The interview focused on how we’ve managed to double our stock and staff in the last 12 months while expanding internationally. It’s a question I get asked a lot, so it was useful to articulate it properly.
What we talked about
The conversation covered three main areas: our approach to technology investment, the move to cloud infrastructure, and how we’re using machine learning.
The “proof of worth” principle
One thing I was keen to explain is that we don’t invest in technology for its own sake. Everything needs to demonstrate ROI before we commit resources to it. A good example is organic social media. Despite what you read in marketing blogs, we’ve tracked exactly one sale that came directly or indirectly via Facebook. One. So we focus our attention on programmatic advertising instead, which has shown genuinely strong results.
This isn’t about being anti-innovation. It’s about being honest with ourselves about what actually drives the business forward.
Moving to Azure
We’ve recently migrated the entire company - front-end websites, back-office systems, the lot - onto Microsoft Azure. The main driver wasn’t cost (though that helps). It was security.

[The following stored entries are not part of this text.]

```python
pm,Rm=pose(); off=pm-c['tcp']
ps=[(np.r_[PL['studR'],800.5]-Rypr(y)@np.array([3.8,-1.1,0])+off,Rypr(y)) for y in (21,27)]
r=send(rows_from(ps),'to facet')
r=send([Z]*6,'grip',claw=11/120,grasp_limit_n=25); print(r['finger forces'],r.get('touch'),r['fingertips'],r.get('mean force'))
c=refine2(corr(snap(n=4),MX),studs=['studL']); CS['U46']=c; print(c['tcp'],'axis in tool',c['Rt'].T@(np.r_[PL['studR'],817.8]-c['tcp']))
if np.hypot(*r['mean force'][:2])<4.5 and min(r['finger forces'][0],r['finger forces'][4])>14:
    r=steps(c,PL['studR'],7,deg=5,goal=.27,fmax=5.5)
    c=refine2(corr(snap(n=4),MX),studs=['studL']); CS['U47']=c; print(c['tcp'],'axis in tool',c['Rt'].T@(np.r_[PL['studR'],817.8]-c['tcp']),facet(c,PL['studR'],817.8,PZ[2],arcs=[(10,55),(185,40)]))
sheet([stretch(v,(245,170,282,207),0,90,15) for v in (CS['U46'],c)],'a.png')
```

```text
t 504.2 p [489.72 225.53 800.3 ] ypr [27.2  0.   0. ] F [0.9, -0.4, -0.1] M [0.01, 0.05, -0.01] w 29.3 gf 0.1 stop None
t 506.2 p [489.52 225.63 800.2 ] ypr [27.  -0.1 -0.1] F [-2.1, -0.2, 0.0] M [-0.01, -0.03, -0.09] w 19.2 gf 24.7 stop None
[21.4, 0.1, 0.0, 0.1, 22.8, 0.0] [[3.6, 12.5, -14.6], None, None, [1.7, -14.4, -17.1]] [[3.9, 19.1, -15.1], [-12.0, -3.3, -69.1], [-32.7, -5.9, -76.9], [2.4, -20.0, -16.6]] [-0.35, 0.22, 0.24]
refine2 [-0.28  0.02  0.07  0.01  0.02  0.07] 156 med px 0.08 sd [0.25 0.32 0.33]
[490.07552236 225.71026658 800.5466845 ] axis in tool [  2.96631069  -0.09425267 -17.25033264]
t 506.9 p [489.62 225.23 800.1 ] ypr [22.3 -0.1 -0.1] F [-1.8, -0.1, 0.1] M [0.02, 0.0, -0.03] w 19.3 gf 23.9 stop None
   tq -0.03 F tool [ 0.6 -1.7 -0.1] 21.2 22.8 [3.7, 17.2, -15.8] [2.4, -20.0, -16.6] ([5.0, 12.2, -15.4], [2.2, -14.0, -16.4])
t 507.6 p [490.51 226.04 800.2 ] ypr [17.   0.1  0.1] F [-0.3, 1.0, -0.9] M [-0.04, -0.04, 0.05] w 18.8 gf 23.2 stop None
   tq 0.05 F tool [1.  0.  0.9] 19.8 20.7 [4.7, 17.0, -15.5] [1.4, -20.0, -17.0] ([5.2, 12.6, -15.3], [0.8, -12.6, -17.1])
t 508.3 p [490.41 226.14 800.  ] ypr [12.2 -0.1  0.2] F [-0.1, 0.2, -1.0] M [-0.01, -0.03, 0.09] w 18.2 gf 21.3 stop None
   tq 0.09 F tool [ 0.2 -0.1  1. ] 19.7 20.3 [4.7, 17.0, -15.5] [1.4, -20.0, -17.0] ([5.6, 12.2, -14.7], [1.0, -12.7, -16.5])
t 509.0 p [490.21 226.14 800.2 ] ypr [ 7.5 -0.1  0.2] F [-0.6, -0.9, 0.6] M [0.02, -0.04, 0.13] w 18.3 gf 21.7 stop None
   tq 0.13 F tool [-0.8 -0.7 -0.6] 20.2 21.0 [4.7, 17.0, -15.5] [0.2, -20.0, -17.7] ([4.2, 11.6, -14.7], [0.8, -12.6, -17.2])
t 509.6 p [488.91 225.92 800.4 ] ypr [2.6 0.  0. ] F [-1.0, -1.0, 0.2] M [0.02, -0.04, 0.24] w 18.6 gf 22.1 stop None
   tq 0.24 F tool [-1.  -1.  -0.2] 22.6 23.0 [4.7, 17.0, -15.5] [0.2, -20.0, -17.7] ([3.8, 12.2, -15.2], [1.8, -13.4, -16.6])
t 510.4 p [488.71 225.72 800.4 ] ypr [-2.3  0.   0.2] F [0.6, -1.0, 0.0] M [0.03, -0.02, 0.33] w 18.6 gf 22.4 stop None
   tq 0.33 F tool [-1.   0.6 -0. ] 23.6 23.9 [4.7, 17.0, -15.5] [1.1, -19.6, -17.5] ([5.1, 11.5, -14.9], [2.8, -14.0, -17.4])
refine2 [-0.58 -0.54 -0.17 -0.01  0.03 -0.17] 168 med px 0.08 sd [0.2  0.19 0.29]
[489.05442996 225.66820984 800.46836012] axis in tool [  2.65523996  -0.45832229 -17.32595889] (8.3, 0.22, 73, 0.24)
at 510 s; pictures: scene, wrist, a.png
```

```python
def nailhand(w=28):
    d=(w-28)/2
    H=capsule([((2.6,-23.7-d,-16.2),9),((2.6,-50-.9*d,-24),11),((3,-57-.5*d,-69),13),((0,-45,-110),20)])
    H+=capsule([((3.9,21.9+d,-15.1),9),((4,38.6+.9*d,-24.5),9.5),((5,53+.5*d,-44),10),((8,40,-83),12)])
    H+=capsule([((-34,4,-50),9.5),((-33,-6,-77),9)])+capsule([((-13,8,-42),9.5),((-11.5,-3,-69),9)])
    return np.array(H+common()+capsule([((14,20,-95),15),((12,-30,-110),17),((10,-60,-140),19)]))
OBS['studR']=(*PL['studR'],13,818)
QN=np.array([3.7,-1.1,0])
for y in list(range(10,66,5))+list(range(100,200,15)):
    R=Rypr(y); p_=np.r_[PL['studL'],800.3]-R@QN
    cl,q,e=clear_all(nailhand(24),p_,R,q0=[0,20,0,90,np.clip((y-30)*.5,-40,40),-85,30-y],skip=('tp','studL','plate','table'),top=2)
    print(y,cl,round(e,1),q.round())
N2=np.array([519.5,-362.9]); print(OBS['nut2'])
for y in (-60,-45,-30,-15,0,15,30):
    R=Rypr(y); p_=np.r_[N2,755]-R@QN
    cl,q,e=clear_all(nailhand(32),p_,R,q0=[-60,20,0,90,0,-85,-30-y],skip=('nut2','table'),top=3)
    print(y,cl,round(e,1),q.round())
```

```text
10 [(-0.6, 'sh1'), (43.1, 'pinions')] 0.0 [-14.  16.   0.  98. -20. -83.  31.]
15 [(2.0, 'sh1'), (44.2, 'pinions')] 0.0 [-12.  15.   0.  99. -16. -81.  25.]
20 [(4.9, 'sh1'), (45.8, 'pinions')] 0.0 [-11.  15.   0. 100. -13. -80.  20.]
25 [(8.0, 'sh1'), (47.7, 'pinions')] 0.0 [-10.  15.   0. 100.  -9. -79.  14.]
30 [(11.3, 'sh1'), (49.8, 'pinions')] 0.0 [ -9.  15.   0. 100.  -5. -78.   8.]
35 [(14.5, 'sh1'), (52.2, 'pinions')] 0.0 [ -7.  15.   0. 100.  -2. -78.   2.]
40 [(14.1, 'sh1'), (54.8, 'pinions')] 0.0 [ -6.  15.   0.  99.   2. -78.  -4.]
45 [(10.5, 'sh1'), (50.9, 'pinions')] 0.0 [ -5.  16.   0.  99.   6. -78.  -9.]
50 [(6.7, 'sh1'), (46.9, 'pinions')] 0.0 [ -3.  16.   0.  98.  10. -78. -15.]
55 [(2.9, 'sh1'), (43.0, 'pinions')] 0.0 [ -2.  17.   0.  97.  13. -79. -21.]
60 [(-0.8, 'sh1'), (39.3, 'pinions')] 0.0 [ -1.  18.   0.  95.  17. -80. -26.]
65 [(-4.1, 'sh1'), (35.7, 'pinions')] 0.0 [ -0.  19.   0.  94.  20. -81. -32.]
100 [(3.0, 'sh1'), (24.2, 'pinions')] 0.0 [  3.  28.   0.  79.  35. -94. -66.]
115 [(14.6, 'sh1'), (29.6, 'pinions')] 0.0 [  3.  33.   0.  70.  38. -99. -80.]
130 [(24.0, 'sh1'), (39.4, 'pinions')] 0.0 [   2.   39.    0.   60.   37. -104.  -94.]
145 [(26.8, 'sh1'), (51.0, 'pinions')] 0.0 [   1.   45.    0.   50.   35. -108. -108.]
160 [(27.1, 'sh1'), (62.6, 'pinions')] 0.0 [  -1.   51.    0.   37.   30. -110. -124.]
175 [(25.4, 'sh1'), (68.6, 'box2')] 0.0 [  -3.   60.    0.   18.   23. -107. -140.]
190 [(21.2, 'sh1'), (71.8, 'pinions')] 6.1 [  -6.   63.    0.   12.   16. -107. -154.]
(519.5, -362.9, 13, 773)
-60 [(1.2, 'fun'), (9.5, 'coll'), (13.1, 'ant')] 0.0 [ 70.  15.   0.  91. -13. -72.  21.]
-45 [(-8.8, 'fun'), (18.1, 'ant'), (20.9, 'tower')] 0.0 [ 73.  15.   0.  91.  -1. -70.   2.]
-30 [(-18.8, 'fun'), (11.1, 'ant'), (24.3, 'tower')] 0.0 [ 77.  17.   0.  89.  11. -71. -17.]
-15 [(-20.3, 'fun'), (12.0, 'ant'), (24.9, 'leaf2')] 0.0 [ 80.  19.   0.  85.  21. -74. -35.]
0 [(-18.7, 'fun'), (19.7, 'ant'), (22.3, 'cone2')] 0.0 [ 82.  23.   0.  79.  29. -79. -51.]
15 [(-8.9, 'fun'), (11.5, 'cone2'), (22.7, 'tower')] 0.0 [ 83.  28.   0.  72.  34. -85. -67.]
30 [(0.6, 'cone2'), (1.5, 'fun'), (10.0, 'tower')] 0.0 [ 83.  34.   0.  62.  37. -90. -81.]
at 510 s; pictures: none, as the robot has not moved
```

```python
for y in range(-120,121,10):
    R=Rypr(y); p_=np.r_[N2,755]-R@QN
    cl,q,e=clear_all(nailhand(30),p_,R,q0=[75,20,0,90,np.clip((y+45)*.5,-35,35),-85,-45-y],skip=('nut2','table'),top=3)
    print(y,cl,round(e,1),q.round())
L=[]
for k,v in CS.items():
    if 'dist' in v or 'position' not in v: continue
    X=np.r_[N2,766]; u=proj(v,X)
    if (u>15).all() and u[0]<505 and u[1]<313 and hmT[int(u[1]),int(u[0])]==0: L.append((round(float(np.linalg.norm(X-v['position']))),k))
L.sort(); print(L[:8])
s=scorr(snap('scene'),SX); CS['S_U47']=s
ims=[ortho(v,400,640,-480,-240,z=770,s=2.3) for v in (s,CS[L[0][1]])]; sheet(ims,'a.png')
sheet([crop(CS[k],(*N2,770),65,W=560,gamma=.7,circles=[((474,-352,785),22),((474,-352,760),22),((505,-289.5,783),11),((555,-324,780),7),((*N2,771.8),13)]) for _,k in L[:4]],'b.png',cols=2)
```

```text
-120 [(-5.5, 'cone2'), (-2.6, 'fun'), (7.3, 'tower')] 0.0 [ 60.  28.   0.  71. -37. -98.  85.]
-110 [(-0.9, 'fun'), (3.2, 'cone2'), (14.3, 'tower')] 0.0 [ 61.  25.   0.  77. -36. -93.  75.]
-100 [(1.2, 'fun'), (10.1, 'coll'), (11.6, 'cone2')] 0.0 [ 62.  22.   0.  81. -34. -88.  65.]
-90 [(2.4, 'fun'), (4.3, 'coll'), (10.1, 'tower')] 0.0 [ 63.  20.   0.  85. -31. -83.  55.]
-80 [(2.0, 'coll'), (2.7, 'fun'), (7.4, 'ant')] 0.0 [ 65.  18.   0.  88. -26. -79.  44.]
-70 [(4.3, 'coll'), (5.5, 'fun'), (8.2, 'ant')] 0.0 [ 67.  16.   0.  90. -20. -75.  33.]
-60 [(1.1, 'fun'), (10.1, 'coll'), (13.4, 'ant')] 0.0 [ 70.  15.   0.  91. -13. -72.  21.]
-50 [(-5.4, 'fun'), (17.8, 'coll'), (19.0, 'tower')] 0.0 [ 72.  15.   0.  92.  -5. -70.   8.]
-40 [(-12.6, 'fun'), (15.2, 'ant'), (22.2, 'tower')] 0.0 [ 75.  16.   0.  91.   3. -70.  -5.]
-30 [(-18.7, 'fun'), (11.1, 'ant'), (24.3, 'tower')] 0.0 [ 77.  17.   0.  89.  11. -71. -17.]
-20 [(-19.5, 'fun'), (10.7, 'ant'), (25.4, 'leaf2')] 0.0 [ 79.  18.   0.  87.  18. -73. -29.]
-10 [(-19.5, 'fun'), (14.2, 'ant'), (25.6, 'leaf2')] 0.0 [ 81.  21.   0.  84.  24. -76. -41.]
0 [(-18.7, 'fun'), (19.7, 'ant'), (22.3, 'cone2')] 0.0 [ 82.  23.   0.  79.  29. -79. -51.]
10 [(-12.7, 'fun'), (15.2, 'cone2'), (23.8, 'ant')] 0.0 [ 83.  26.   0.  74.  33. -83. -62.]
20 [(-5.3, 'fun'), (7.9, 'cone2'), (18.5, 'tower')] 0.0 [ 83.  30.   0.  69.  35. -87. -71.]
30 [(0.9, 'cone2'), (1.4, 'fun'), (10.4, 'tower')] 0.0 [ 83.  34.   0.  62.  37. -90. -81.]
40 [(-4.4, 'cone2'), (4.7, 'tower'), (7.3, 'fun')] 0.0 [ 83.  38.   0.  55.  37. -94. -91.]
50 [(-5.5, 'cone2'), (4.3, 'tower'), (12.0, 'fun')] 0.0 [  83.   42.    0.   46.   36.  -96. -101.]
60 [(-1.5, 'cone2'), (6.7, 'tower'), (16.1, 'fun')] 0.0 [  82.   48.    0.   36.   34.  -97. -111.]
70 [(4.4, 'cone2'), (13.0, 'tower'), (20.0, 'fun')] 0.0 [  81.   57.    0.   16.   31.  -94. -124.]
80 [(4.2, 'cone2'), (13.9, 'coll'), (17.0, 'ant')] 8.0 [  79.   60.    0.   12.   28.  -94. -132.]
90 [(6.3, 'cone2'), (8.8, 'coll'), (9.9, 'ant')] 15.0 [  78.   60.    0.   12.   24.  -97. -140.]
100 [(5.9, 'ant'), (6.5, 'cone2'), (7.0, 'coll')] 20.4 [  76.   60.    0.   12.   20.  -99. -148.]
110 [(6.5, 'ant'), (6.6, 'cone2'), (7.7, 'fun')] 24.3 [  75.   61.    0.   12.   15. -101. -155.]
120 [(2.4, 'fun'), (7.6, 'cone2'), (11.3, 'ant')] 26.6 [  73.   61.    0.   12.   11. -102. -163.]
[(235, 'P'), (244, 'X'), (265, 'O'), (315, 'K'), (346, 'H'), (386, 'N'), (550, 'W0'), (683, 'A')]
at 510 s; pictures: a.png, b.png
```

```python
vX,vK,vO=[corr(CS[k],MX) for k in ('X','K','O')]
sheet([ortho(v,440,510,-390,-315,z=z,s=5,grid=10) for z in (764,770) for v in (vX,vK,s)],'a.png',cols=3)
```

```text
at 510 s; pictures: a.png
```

When you’re holding several million pounds worth of luxury watches, you’re an attractive target. That’s true physically, and it’s true online. By moving to Azure, we’ve shifted a lot of the security burden onto Microsoft’s teams, who are frankly better equipped to handle it than we are. We no longer deal with physical servers, biometrics, or patching. That frees our IT team to focus on productivity - which matters more now we’re running eight physical sites and three international websites.
Machine learning for pricing
The bit that seemed to interest the interviewer most was our work on machine learning. We’ve sold around 80,000 watches over 12 years and provided about 750,000 quotes. That’s a lot of data on what sells, at what price, and how quickly.
We’re now applying machine learning to automate pricing decisions. The goal is to reduce how much our salespeople need to be involved in individual pricing calls, while also improving the online experience for customers. It’s early days, but the potential is significant.
The filming experience
I’ll be honest - being interviewed on camera isn’t something I’m naturally comfortable with. You’re very aware of the lights, the multiple takes, and the knowledge that your words will be edited into something you can’t control.
That said, the Real Business team made it straightforward. They knew what story they wanted to tell and asked good questions to draw it out.
The video
Here’s the finished piece:
Further reading
If you want the full written feature, Real Business published an accompanying article: Leaping over the dot.com crash to become a luxury market success.
You can also see the other companies in the series on their 30 Digital Champions campaign page.
It’s good to see Watchfinder recognised alongside some impressive companies. More importantly, it’s a useful marker of where we are in the growth journey - and a reminder of how much further we want to go.